Getting Happy... when you wish you were dead
Day 133 – Saturday, 23 Mar
All the events are listed in this timeline. It’s going to be the foundation structure for Getting Happy...when you wish you were dead. So I’m very happy about having this done. Now I have to go back through it and start attaching emotions to the events.
I wrote in my journal today: “It has always been amazing to me that people like Matthew Parks ask me to do incredibly difficult things – such as distance myself from an experience as I’m doing with this timeline. Then they get angry when I achieve what they thought I could not do.”
On the bright side, getting the timeline done meant Matthew bought me lunch yesterday. He wasn't entirely happy about it, but he kept his promise. Last week, we agreed that if I got the timeline done by Friday, he would buy me lunch.
A person telling me I can’t do a thing has always motivated me to do that thing. Sometimes I’ve met people see that as a positive way to get results. It isn’t. I despise people who tell me I can’t do something. The whole thing is based on negative emotions, so it’s hard to get good out of it.
My parents used to do that all the time. They called it reverse psychology, and always said it as though they were really intelligent for putting one over on somebody. But then they'd get mad at you if you saw through what they were doing so their "reverse psychology" didn't work. Isn't that just dopey?
Parents invest years telling you to do as you're told. Then, when you do as you're told, it turns out they were trying to be all sophisticated and sneaky. So you get in trouble for doing what you were told to do. Insane.
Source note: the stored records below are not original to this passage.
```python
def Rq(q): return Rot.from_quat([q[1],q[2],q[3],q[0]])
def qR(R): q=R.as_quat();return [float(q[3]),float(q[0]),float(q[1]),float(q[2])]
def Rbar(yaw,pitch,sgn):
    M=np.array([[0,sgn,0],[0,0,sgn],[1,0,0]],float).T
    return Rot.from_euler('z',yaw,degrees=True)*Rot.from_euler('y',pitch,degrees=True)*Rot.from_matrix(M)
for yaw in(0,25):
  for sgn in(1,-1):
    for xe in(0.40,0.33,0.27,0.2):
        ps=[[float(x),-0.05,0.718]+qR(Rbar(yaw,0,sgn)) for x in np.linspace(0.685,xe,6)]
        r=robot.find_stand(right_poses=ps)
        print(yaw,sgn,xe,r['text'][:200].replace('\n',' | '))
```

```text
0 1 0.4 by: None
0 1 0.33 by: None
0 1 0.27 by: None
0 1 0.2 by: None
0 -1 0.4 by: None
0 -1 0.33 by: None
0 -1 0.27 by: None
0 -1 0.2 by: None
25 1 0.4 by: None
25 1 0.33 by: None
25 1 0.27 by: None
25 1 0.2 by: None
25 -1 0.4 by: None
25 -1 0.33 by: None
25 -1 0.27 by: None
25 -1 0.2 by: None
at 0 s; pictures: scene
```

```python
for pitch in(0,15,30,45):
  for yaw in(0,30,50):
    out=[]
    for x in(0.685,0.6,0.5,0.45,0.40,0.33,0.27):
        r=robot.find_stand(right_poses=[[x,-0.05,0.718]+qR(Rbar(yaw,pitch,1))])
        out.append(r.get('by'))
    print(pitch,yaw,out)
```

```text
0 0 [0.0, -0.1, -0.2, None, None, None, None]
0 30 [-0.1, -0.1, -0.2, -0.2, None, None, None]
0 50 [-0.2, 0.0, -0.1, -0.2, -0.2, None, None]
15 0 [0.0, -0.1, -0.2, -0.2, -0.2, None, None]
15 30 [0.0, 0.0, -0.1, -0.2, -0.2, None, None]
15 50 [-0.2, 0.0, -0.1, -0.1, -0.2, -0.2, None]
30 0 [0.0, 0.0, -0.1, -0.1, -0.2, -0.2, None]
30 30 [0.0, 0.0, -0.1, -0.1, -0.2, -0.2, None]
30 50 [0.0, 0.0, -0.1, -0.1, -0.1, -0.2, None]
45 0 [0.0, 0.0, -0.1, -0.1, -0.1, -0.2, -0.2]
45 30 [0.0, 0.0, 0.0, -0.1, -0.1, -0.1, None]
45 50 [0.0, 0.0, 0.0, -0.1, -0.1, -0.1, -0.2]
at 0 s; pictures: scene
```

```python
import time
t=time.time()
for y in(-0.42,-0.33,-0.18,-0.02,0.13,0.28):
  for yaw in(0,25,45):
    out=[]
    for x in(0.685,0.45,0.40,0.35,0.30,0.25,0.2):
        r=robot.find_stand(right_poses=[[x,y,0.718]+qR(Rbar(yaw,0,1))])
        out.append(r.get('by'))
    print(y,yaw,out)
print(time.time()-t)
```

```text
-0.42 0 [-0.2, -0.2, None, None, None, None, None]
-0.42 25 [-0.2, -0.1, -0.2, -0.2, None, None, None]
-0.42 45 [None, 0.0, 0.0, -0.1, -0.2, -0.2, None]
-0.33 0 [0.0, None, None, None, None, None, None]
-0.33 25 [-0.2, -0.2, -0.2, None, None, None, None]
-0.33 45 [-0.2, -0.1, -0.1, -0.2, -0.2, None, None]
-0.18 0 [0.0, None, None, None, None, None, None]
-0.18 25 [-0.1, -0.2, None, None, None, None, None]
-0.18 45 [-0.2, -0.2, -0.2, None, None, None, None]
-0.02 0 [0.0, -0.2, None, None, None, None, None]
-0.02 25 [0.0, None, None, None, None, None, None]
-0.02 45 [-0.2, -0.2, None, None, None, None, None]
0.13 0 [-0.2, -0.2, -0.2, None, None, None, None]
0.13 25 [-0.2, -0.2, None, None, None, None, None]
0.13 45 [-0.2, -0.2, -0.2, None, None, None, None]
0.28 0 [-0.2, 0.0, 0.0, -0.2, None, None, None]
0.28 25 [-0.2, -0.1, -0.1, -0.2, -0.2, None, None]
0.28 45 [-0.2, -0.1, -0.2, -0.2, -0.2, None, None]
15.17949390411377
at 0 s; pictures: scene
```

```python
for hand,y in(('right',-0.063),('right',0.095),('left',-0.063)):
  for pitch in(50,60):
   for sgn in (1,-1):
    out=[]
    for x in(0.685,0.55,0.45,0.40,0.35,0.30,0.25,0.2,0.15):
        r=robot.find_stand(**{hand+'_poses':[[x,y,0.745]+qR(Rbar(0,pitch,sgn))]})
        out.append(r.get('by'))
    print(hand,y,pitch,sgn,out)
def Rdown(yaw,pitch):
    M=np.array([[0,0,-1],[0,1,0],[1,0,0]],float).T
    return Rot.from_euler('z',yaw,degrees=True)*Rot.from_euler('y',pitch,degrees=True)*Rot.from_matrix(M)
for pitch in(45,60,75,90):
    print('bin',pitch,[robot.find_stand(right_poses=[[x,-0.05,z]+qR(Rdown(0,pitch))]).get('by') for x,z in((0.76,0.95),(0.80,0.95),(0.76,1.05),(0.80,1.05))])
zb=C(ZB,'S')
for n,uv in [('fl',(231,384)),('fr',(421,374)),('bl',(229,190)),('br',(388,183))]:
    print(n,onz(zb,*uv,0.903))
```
The bright side is that I feel good for having gotten so much work done. Of course, I've been telling everyone at PADS and the folks at We Care about what I'm doing. They are hugely encouraging. The volunteers at the different PADS churches actually seem interested in what I'm doing. I mean, they ask me questions about their own situations, and how to connect with people they're worried about. That feels super good.
Denise, the lady who runs We Care, has spoken to me about the project a few times. She has good business sense, so I've also asked her some questions, and bounced ideas with her, about the Kickstarter and how to make the project attractive to business owners. It's a form of cause marketing, right? So it's like Jerry Lewis or the Cancer Society getting people interested in their cause.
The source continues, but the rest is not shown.